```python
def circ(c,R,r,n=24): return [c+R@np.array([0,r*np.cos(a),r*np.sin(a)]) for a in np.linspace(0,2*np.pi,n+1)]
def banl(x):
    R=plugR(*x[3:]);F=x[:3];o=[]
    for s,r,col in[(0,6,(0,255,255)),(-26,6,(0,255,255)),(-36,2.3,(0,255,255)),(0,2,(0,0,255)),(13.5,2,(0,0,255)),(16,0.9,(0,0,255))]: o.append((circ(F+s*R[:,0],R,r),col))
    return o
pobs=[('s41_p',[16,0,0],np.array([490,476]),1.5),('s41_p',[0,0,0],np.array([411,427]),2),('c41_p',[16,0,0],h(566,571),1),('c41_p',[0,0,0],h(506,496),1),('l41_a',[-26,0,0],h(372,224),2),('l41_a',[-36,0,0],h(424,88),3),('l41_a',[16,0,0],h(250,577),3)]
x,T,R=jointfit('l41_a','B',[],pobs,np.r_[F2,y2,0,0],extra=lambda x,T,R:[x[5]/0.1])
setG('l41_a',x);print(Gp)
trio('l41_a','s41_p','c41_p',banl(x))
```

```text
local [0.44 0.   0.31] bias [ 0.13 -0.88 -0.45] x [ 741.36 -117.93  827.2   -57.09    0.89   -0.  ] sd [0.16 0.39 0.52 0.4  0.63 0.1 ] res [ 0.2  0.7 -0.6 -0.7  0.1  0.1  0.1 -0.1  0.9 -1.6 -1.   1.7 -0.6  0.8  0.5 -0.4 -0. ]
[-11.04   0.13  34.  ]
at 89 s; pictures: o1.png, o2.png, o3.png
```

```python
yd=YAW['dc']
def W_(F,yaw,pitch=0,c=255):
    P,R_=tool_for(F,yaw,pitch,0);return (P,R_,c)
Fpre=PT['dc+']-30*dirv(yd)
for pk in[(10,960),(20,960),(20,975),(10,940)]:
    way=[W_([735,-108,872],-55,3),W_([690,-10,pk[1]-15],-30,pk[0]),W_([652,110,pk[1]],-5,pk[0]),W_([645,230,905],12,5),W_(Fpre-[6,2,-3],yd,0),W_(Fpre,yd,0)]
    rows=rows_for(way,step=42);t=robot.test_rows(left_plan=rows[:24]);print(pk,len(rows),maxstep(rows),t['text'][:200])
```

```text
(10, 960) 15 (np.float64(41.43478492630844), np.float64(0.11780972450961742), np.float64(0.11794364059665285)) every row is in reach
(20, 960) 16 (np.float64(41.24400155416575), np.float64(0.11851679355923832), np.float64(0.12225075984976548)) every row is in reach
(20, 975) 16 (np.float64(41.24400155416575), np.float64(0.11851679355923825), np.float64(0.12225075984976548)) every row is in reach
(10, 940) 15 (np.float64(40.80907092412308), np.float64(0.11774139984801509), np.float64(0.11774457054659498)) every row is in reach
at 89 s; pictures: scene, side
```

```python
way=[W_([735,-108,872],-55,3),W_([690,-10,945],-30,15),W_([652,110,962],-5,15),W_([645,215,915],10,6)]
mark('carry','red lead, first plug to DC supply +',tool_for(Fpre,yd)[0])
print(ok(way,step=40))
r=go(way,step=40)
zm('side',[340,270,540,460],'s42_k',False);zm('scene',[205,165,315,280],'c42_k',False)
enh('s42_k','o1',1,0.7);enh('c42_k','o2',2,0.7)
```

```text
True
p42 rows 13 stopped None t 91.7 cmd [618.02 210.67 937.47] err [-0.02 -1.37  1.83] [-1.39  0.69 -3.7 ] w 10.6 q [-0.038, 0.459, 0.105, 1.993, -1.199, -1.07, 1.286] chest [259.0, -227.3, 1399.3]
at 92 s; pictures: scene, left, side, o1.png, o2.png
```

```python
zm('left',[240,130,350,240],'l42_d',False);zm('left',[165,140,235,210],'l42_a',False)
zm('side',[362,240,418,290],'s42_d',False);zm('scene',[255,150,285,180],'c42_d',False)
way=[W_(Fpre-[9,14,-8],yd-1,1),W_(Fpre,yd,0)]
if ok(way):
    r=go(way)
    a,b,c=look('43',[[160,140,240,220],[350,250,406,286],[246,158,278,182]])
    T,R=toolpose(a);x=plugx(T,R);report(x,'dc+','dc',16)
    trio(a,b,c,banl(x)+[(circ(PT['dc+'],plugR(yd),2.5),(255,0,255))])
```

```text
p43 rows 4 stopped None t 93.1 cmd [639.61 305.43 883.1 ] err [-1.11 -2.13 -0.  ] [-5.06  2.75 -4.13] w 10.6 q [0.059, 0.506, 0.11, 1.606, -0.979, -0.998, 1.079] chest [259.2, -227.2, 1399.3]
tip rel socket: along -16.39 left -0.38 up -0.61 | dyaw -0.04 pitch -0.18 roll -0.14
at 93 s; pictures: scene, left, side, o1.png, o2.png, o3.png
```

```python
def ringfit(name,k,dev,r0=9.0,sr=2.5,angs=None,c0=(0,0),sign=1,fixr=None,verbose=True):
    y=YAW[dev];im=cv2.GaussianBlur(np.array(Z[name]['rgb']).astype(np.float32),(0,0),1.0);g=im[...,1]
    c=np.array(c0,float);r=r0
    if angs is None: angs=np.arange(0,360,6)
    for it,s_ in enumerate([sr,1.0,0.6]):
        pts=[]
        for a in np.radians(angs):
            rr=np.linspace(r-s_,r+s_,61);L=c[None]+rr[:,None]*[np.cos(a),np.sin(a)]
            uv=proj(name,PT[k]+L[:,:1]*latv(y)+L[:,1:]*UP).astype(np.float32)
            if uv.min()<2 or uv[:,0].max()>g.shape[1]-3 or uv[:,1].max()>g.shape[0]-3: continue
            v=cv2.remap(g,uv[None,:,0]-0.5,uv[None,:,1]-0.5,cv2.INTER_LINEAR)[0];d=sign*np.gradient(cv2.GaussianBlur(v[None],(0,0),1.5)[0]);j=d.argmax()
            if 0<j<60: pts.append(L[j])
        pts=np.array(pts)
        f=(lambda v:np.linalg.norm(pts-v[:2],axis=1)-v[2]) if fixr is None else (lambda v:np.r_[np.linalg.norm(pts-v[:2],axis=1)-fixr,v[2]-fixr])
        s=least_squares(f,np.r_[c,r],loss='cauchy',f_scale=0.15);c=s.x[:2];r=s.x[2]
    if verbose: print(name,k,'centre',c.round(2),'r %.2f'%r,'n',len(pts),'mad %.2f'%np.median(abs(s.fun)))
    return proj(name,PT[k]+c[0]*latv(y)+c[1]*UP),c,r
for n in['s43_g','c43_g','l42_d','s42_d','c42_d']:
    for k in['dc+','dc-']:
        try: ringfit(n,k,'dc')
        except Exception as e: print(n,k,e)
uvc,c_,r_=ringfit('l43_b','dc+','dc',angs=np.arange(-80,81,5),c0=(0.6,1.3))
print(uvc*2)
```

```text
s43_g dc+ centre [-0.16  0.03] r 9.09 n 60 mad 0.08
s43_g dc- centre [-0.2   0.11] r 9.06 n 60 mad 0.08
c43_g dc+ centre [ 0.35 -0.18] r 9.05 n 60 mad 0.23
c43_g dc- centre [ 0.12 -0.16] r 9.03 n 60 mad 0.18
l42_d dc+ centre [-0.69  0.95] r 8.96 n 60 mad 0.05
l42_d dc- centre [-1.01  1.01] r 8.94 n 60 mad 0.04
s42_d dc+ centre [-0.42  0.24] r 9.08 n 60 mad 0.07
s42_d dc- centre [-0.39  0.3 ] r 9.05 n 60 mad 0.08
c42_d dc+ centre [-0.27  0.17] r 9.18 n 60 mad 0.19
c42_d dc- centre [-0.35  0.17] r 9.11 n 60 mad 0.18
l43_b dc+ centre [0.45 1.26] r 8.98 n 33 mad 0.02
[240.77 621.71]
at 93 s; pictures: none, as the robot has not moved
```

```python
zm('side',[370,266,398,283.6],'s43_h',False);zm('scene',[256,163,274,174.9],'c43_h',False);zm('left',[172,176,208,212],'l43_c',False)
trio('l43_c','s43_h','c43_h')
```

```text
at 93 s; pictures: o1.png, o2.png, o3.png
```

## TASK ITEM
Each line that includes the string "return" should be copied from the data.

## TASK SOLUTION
def circ(c,R,r,n=24): return [c+R@np.array([0,r*np.cos(a),r*np.sin(a)]) for a in np.linspace(0,2*np.pi,n+1)]
    return o
    P,R_=tool_for(F,yaw,pitch,0);return (P,R_,c)
    return proj(name,PT[k]+c[0]*latv(y)+c[1]*UP),c,r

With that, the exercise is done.